これは結論から申し上げますと「完全に法人の方が税金面では有利」です。

もしこれから仮想通貨の取引を本腰入れて始める人がいるのであれば法人を設立して法人口座で取引するのをおすすめします。 

理由としてはやはりそれぞれの税率の違いでしょう。 個人の所得税の税率は5%~45%です。住民税は10%で一律です。 対して法人の法人税は税率が15%~23.2%、住民税と事業税で約12.8%です。

つまり最高税率で考えると個人は55%、法人は36%です。 もちろん法人の場合にはそこから個人にお金を引き出すには給与で支払ったり配当で引き出したりします。

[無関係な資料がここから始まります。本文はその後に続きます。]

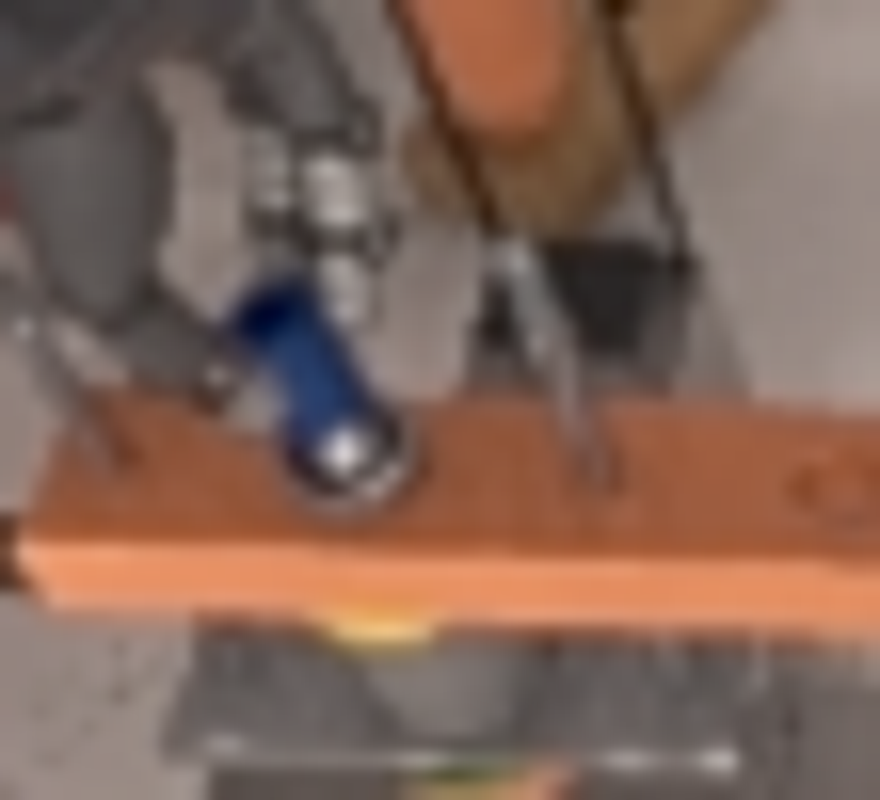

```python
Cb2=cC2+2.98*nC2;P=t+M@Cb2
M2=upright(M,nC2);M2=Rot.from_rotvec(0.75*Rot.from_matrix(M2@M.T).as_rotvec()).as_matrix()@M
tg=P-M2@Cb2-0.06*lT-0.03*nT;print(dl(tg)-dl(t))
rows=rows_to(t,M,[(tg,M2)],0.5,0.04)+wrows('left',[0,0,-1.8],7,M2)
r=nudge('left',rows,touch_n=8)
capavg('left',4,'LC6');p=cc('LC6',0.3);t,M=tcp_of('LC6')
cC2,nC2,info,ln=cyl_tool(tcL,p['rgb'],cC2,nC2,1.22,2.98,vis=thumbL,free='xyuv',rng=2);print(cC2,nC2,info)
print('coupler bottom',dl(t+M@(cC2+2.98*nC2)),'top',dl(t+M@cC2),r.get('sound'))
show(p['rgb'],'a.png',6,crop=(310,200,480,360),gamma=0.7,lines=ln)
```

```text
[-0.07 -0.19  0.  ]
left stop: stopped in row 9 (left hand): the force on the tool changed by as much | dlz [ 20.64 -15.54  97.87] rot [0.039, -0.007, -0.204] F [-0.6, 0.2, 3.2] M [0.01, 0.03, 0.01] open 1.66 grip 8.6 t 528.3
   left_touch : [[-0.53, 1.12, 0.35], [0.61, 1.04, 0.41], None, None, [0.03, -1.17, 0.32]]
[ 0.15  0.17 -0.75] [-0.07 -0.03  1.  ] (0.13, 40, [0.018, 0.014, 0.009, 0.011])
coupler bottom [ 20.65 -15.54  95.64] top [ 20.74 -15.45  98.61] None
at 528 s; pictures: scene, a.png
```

しかし、仮想通貨の利益が個人だと半分以上持っていかれるのを考えれば法人の方が得をするのは明白です。可能であればすぐにでも法人を設立するに限りますね。

仮想通貨の計算は難しい?

仮想通貨の計算は確かに追っていくのが難しくて確定申告をする気も失せるのは分かります。 しかし、最近ですと仮想通貨のサイト(取引所や販売所)から取引の履歴をCSVで吐き出す技術さえあれば、それを使って計算できるシステムもあります。

下記のようなところなどは代表的なものでしょう。

cryptolinc.com

こういったものを利用すれば自分で確定申告するというハードルもかなり低くなるのではないでしょうか? 繰り返しになりますが無申告(確定申告しない)という選択だけは絶対やめて下さいね。  

個人事業主が節税で仮想通貨をする場合のアドバイス

個人事業主が節税で仮想通貨をする場合のアドバイス

仮想通貨の疑問や節税方法は一度税理士に相談してみては?

ここまで仮想通貨の税務についていただいた質問をお話ししてきました。仮想通貨の問題だけでなく税務上では様々な点から注意が必要になりますが、あなたの事業やその他の状況を加味した上でこそ本当に有用なアドバイスが可能です。

であれば一度は税理士に相談してみても良いかもしれません。 税制は納税者に不利な事は強制ですが有利な事は「してもよい」というスタンスです。 何かしら適用できる規定があるのに見落としている可能性があるかもしれませんよ。 

仮想通貨を扱っている税理士を探してみてはいかがでしょうか?先ほどのクリプトリンクさんも税理士が作ったシステムなので確定申告の相談はかなり来ているそうです。   

以上がお伝えしたかった個人事業主が節税で仮想通貨を行う時に注意したいことについての内容となります。 本稿が少しでもあなたのお役に立てましたら幸いです。